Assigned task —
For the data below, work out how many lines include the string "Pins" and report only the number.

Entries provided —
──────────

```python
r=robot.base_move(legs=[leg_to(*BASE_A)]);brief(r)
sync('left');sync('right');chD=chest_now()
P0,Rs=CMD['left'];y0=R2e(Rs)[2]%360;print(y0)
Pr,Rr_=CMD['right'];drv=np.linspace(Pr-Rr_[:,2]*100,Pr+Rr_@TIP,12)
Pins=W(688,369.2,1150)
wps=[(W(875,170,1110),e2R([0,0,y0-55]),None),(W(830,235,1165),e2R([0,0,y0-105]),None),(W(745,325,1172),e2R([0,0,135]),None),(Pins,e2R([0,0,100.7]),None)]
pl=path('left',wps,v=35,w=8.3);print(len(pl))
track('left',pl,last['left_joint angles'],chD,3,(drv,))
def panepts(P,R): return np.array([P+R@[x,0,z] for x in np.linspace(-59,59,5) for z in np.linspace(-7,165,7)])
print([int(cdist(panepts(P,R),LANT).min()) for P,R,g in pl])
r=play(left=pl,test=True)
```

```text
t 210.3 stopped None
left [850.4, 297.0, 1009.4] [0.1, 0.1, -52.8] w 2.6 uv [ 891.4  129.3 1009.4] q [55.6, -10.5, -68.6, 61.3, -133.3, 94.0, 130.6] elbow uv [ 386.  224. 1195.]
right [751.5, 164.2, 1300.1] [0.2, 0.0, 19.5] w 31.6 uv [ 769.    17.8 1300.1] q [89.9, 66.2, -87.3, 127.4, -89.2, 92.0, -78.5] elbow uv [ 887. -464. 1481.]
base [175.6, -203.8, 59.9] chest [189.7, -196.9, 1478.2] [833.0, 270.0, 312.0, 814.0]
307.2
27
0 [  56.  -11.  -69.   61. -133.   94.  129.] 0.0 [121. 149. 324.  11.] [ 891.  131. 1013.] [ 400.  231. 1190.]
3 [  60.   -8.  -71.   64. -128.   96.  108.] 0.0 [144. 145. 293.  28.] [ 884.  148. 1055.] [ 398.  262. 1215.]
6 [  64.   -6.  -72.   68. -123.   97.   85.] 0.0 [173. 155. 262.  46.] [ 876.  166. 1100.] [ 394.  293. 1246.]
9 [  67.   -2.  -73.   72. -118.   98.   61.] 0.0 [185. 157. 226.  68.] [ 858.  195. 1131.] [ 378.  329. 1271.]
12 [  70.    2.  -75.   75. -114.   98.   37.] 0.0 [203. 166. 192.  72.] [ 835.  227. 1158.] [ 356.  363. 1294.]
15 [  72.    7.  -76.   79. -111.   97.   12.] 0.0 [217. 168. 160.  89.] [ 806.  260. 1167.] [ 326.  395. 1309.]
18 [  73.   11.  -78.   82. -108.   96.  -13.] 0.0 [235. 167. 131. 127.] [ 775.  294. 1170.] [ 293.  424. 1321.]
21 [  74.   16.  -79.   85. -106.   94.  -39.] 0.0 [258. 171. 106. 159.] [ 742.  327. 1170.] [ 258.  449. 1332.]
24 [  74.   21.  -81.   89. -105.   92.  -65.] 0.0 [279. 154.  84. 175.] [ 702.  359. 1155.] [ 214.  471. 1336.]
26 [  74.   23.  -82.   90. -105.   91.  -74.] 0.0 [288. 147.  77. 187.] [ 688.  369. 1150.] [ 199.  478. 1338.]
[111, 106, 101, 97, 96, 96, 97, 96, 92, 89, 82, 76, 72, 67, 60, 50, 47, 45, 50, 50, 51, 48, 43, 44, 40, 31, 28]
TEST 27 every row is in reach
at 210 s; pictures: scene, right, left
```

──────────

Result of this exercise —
2